Chimpy Chompy on 16/11/2015 at 14:26
However WoW may have gone wrong, I don't think improving character graphics is one of the problems. It was about time my Troll stopped looking like something out of 2005.
TannisRoot on 16/11/2015 at 15:21
Tragedy? World of Warcraft. It's runaway success singlehandedly killed a genre and killed Blizzard North.
MMOs went from fully realized worlds to Facebook games. It stifled innovation and resulted in an army of clones. In an effort to maximize subscribers, everything was distilled to appeal to the lowest common denominator, which also kills any sense of a community.
Furthermore, that introduction of real name user IDs tied to an account? Resulted in a database for employers to screen potential new hires. Thus it may actually have caused real world damage to families.
icemann on 16/11/2015 at 17:01
I played WoW from the original beta up to the start of Cataclysm. For me Cata killed it. I absolutely loved Wrath over all the other expansions. Yes it made casual play more do-able which the more hardcore players hated. But for me, I played casual even in vanila WoW and ran a guild that emphasized on that style of play (Called "Beers'n'Bourbons"), which we used to get laughed and ridiculed for. But that was the game for me. Loved it. That said, the guild probably kept me "in" to the game.
But then Cata came out and it was just crap. Wrath had fucking (
https://www.youtube.com/watch?v=mT8maUTzE48) Ozzie Osburn taking on the the prince of darkness. Cata was bugged to hell, and just really boring.

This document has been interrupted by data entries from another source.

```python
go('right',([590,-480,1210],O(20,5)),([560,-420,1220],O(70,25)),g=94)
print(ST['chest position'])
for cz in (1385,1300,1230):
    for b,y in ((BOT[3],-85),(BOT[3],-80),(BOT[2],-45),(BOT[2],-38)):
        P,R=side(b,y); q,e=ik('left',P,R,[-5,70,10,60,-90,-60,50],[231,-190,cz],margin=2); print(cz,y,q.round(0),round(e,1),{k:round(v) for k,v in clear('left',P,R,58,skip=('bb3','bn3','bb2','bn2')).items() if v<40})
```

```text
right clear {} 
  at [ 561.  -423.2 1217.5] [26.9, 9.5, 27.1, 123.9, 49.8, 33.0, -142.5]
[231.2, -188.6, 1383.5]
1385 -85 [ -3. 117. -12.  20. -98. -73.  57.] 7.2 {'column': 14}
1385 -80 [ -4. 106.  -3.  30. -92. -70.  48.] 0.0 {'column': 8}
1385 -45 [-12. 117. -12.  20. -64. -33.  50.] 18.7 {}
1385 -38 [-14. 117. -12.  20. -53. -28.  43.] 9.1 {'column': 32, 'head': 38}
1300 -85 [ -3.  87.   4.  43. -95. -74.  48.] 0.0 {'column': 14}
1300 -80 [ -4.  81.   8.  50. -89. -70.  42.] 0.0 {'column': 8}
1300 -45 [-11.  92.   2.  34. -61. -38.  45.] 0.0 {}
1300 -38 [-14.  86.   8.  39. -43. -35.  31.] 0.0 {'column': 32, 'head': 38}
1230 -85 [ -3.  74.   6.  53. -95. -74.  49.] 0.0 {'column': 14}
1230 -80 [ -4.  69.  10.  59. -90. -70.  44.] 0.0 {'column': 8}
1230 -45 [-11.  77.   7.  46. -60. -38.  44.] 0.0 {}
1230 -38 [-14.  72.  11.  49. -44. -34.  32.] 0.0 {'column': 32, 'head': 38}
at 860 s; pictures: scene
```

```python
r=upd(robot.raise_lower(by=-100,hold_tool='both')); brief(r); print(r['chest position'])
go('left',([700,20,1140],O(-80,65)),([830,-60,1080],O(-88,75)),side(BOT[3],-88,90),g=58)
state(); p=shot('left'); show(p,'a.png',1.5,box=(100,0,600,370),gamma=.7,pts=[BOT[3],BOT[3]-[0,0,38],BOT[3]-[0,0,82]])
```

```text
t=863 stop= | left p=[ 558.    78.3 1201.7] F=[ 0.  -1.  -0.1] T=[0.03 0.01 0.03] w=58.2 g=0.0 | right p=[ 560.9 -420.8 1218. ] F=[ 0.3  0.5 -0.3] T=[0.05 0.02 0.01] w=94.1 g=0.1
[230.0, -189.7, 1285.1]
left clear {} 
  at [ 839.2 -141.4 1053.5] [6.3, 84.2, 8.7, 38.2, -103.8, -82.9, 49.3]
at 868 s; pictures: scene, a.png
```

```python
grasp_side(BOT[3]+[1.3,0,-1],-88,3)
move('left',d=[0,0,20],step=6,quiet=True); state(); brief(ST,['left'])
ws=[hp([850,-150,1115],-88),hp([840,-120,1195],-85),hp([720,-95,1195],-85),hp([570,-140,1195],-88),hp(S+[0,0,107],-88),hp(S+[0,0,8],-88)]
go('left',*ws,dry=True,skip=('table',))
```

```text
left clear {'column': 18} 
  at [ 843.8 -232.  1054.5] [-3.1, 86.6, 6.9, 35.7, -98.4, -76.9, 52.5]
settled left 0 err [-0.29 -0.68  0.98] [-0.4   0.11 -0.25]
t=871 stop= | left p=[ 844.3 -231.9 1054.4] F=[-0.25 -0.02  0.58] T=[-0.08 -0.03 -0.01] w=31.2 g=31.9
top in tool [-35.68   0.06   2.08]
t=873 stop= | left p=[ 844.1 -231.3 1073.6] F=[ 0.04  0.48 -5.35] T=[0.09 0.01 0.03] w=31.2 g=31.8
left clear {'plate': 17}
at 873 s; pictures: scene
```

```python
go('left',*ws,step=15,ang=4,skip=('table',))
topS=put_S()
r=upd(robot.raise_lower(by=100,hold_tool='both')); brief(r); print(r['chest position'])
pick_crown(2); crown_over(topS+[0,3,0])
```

Wrath also finished off the Arthus story arc that had been present ever since Warcraft 3.
So yeah I quit after that, and didn't come back until Warlords of Draenor. The thing with WoD was that it was awesome at the start. Like really good. Brought in some of the RTS stuff from Warcraft with the garrison, going out into the world to harvest lumber etc. All great.
But then development just stopped. And the focus was 100% on raiding instances for a LONG time. That was never what I played WoW for. So yeah, eventually I got bored to hell again then quit for good. I'm done with that game now. Soooooooooooo many great games on PC to play nowadays (MGS 5 alone has been keeping me busy to the max as it is for like a month or so now).
Story wise WoD makes NO SENSE AT ALL. Somehow via time travel the orcs never joined the burning legion, which is fine. BUT THEY NEVER EXPLAIN IT. Never. Or never did in the time I was doing all of the damn raid instances. I kept waiting for the cinematic or quest explaining it all, but nope never was. Grrr. They just do a Red Alert and change everything time events wise.
Was great while it lasted in the Wrath days. Still miss those times. Having 200+ members in the guild I ran helped as well :).
zajazd on 16/11/2015 at 20:23
Quote Posted by Nedan
I prefer to finish the games that I start because the story interests me most of the time. I happen to love story driven games a hell of a lot. And while I'm playing them... I'd also prefer the developers of these games to not metaphorically give me the middle finger at the end of my play-through
pretty please with sugar on top. The end to Half-Life 1 was just outright lazy & showed extreme incompetence on the developers part.
Correct me if I'm wrong but the story of Half-Life is: get out and away of Black Mesa. Even Unreal has more narrative (text messages) than HL.